Para além do “Escola da Cidadania Ativa”, em 2020, o Politize! implementou a disciplina eletiva “Hackers da cidadania” como módulo piloto em uma escola do Estado de São Paulo. Neste projeto, o plano de aula fomentava o engajamento do aluno em mecanismos de participação por meio da identificação de um problema coletivo – para em seguida levá-lo a buscar propostas de solução e mobilizar a comunidade em torno de ações concretas junto ao poder público.
Exemplos em sala de aula
Para o professor Raimundo Barradas, secretário-executivo adjunto Pedagógico da Secretaria de Estado de Educação e Desporto do Amazonas, hoje a principal dificuldade ao trabalhar educação cidadã nas escolas é a compreensão de tratar cidadania como exercício natural não partidário. Neste sentido, o”Escola da Cidadania Ativa” amplia conceito e exercício de cidadania como direito e dever presente em toda sociedade, possibilitando diálogo e experiências de forma crítica e reflexiva para garantir atitudes de boa convivência no contexto social”, diz.
Ao implementar o programa nas escolas, duas ações formativas são importantes. A primeira está sendo planejada em colaboração com a Unesco (Organização das Nações Unidas para a Educação, a Ciência e a Cultura) e trata de cidadania global e local. Com duração de 40 horas, deve ser disponibilizado no segundo semestre de 2021. A segunda forma é pontual. Para cada disciplina eletiva, o Politize! entrega para o professor um plano de aulas detalhado, que explica as metodologias envolvidas no processo, passa pela temática e informa caminhos para conversar com os alunos em sala de aula.

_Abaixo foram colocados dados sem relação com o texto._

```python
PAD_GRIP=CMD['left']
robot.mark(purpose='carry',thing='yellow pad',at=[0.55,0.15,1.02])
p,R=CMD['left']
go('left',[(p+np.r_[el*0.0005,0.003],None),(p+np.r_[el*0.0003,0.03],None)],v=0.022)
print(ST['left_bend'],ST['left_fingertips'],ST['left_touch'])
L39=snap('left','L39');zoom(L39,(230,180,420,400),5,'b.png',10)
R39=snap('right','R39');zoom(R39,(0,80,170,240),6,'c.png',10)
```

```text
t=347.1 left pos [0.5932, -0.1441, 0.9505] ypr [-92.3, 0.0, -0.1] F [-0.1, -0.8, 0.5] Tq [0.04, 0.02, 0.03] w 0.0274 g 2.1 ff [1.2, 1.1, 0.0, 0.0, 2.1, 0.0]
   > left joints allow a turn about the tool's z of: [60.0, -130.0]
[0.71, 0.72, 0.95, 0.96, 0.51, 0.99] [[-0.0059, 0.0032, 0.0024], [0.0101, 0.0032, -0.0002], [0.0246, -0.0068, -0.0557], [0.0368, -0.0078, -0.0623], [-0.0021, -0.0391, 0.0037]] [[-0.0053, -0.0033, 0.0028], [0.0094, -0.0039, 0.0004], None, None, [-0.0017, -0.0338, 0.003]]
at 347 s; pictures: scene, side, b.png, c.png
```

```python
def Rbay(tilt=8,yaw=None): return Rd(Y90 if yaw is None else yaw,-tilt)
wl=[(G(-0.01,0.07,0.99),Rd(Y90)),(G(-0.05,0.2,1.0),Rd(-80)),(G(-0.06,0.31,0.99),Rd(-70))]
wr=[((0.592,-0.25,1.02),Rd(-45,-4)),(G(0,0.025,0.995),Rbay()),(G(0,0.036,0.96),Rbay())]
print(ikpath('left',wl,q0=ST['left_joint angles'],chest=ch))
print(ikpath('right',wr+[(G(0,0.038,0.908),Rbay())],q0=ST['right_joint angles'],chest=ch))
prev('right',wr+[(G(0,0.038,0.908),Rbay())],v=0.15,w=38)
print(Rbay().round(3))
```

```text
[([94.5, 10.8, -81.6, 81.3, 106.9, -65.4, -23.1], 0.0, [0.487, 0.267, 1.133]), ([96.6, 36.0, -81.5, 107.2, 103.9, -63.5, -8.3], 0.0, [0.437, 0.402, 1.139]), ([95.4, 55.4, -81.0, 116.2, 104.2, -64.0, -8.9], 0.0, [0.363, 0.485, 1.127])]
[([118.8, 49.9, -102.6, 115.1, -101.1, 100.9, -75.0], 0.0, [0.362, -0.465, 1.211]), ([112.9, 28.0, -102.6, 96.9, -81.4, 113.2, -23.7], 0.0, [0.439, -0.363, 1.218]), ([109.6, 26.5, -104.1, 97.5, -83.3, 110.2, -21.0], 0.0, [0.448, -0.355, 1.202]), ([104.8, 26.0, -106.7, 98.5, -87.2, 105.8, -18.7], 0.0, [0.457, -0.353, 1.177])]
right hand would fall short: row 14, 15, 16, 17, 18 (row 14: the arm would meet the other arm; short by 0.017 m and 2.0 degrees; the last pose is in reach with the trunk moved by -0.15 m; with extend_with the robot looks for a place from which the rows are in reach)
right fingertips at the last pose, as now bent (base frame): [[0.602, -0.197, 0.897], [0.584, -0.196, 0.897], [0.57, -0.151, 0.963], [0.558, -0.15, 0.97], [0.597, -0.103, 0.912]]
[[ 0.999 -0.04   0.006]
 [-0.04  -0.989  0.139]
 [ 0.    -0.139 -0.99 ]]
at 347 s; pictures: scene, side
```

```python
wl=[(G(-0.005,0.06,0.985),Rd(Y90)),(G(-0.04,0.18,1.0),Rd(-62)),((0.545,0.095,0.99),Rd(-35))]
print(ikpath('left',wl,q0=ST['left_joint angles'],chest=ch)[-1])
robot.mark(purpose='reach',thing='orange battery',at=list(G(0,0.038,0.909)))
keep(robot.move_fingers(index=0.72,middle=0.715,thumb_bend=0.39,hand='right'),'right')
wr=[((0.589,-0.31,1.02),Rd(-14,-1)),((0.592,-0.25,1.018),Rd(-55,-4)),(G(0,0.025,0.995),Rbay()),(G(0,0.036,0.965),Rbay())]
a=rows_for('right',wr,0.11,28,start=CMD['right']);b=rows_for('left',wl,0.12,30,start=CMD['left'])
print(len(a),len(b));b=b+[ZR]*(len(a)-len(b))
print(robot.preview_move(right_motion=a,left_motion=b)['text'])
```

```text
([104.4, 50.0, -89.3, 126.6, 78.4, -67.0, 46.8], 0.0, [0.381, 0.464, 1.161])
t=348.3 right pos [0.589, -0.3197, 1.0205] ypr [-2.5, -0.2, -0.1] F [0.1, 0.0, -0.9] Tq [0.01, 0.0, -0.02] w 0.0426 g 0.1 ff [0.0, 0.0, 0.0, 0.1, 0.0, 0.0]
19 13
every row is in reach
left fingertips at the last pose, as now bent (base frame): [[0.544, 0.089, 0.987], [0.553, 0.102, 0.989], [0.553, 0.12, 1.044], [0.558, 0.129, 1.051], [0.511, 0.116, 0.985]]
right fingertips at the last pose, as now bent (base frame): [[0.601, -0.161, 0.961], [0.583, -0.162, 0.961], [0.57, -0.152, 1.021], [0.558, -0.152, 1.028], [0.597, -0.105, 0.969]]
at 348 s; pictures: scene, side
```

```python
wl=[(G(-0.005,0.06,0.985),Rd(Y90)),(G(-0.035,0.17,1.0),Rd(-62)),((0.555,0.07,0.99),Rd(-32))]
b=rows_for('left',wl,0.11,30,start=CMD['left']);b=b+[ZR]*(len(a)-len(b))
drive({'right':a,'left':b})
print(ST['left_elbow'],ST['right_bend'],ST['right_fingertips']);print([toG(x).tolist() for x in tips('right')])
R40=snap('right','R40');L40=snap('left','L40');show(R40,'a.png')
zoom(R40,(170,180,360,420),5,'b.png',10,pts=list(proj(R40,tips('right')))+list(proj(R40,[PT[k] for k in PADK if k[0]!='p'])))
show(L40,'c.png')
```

De acordo com a coordenadora do projeto, ao tratar o tema, é importante que o professor abra um espaço de escuta. “Ao invés de dizer que o aluno está errado, o professor pode rebater a pergunta e gerar uma reflexão, abrindo espaço para o diálogo.”
Roraima é o primeiro estado a formalizar a adoção do projeto, que conta ainda com outras 17 Secretarias Estaduais de Educação em fase de concretização da parceria para levar os conteúdos aos seus professores e alunos – com o potencial de alcançar cerca de 3 milhões de alunos.
Os alunos
Da criação do design curricular à produção de todo o material pedagógico, o itinerário foi concebido tendo em mente a formação de jovens cidadãos conscientes e politicamente ativos. Kamila reitera ainda que trazer a temática para a sala de aula tem como objetivo “formar jovens que se interessem ou tenham uma maior participação política, saibam dialogar, conheçam o sistema eleitoral, o funcionamento dos três poderes, tenham disposição para se informar sobre a veracidade de fatos e, principalmente, criem consciência para a apropriação dos seus direitos e deveres”.
Para dar conta desse trabalho, o Politize! também se transformou. Atualmente a plataforma trabalha para se tornar um núcleo de produção de conhecimento com conteúdos no YouTube, Instagram, LinkedIn e Spotify, com o podcast “Educação Politica”. Com cerca de 57 milhões de acessos ao longo dos anos, não foi apenas o conteúdo que cresceu. Hoje o Politize! tem uma equipe de 21 colaboradores e uma rede de voluntários responsáveis pelas matérias.